Aufgrund der positiven Erfahrungen, die ich in meinem berufsorientierten Praktikum bei dem Unternehmen sammeln konnte, beschloss ich, mich dort zu bewerben.

In der dreijährigen Ausbildung wurden mir von grundlegenden Konzepten der Programmierung über die Arbeit mit Datenbanken bis hin zu unternehmensspezifischem Wissen alles vermittelt. Durch den Wechsel von Theorie aus der Berufsschule und praktischen Themen im Unternehmen hat sich das Berufsbild als sehr abwechslungsreich erwiesen, weshalb ich das duale Modell auch für mein Studium gewählt habe. Hier wechsle ich seit September 2018 alle drei Monate zwischen der DHBW Stuttgart und dem Standort der Würth Industrie Service in Bad Mergentheim. Im Vergleich zur Ausbildung bietet das Studium einen tieferen Einblick in die Grundlagen der Informatik. Mathematik und Logik spielen dabei eine große Rolle.
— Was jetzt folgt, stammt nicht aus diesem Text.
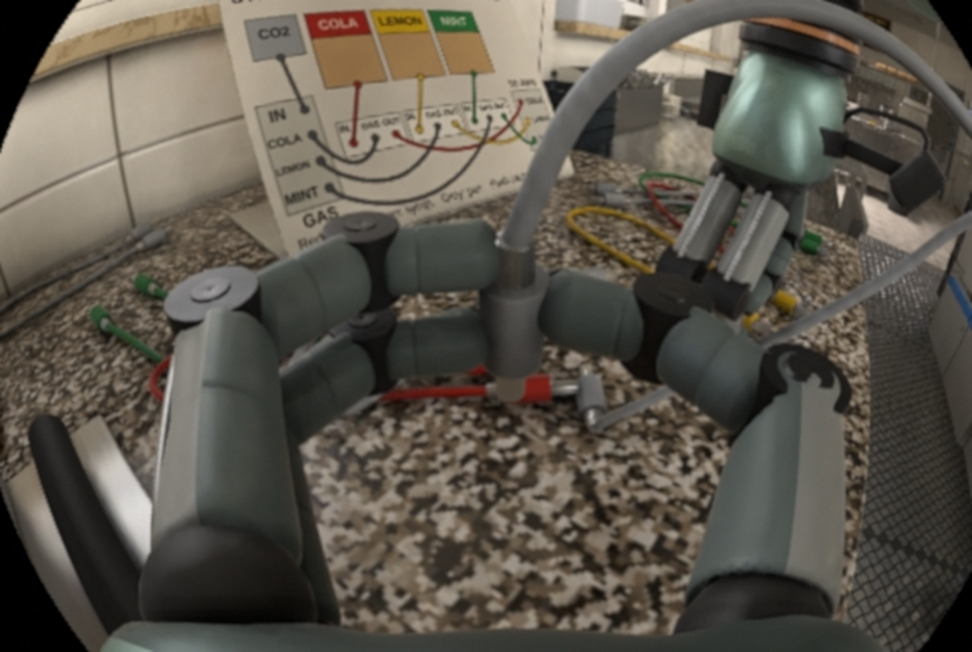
In den Abteilungen wird man als vollwertiges Teammitglied behandelt. Man darf sich frühzeitig an Entwicklungen im produktiven Bereich beweisen. Dies fordert ein gewisses Maß an Selbstständigkeit, Motivation und Durchhaltevermögen sowie den respektvollen Umgang mit Arbeitskollegen.

Wenn man ein komplexes Problem mithilfe einer Programmiersprache löst und danach sieht, wie dieses in Millisekunden automatisiert von einem Computer abgearbeitet wird, weckt dies in mir absolute Begeisterung und Motivation auf neue Projekte.
Neben dem Berufsbild an sich gefällt mir das tolle Betriebsklima – sei es beim gemeinsamen Mittagessen im Betriebsrestaurant, bei einer Runde Tischkicker oder im Arbeitsalltag. Leistung wird individuell gefördert. Es können eigene Ideen eingebracht werden und man erhält Freiheitsgrade bei der Gestaltung und Umsetzung von Aufgaben.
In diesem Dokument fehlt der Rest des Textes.